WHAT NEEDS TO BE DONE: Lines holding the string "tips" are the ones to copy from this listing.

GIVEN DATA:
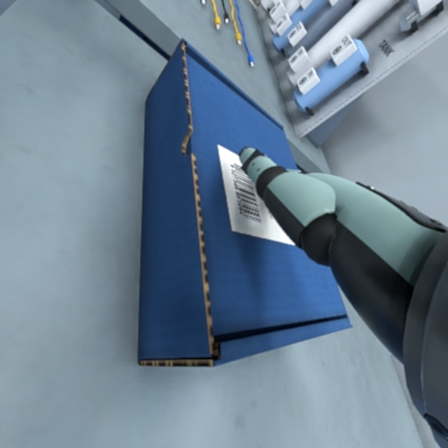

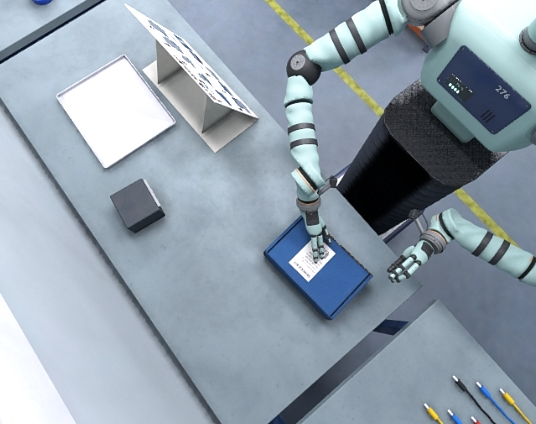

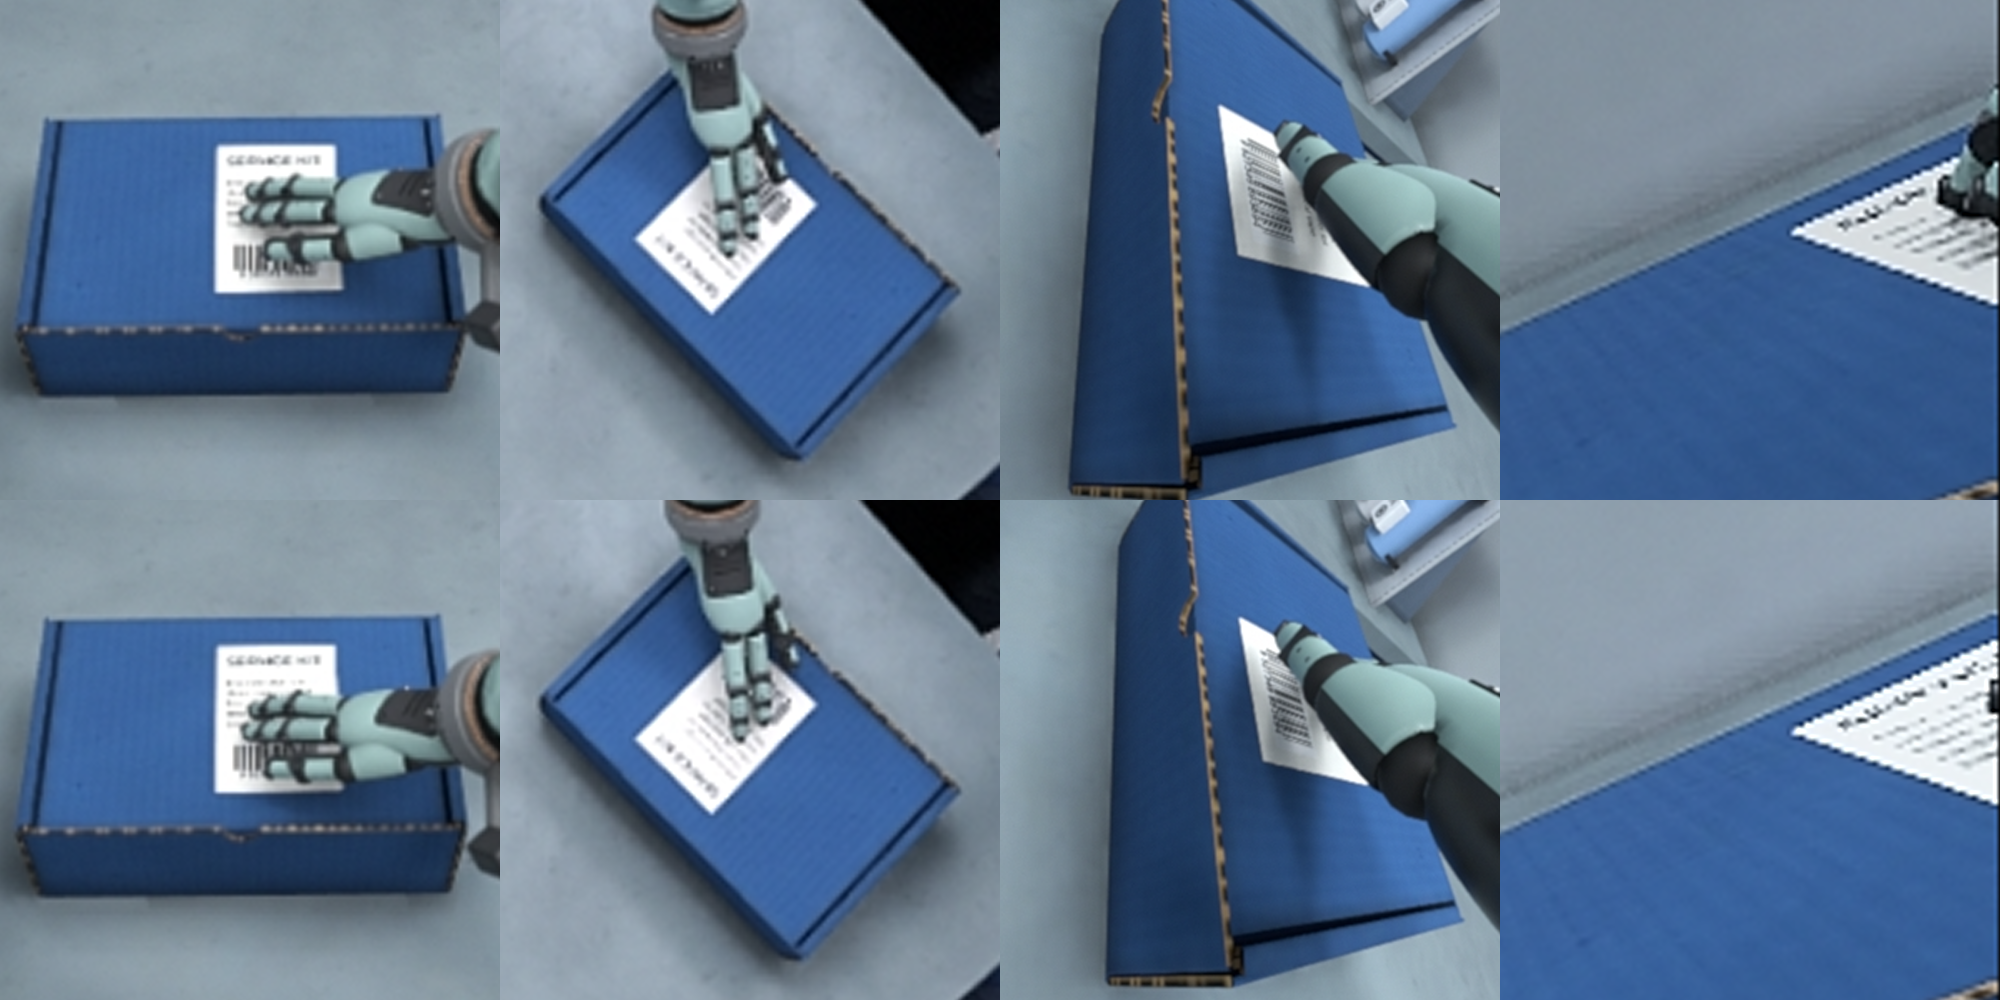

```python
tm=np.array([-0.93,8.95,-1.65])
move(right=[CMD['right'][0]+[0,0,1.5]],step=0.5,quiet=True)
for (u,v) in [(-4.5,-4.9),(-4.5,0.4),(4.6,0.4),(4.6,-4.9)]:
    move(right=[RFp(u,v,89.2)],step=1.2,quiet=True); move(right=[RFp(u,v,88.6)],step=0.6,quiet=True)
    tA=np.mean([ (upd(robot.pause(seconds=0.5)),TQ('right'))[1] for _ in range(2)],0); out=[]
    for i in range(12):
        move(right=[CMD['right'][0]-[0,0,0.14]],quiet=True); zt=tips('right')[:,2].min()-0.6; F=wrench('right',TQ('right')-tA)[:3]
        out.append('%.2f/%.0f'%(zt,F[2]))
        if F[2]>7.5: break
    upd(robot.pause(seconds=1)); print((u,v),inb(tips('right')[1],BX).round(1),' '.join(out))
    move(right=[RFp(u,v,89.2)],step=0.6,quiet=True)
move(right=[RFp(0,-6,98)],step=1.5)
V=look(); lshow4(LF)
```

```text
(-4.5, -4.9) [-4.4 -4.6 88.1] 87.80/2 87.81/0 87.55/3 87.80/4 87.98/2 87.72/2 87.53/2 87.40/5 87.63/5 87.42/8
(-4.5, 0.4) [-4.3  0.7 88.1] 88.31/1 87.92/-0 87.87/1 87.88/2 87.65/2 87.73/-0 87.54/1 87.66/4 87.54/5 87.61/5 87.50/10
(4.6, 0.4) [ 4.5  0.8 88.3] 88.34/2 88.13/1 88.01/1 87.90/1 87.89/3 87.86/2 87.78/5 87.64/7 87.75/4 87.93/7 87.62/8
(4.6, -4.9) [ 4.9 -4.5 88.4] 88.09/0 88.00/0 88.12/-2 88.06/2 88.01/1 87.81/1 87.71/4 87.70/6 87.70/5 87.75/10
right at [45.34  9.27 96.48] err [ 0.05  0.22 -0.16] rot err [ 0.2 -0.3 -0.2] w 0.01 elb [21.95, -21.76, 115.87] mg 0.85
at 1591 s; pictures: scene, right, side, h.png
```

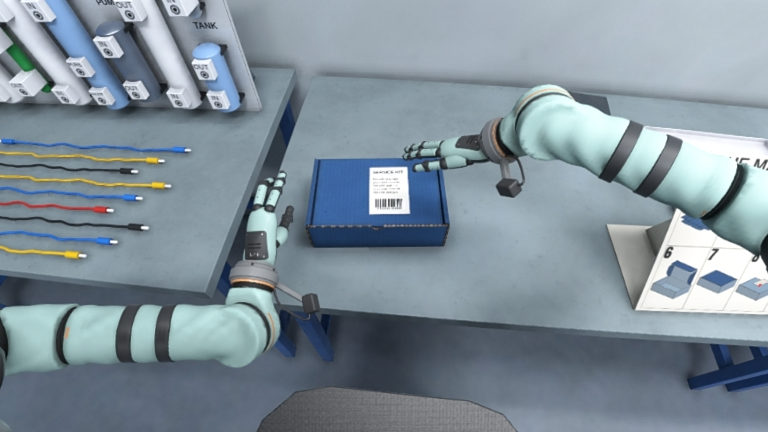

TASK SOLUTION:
        move(right=[CMD['right'][0]-[0,0,0.14]],quiet=True); zt=tips('right')[:,2].min()-0.6; F=wrench('right',TQ('right')-tA)[:3]
    upd(robot.pause(seconds=1)); print((u,v),inb(tips('right')[1],BX).round(1),' '.join(out))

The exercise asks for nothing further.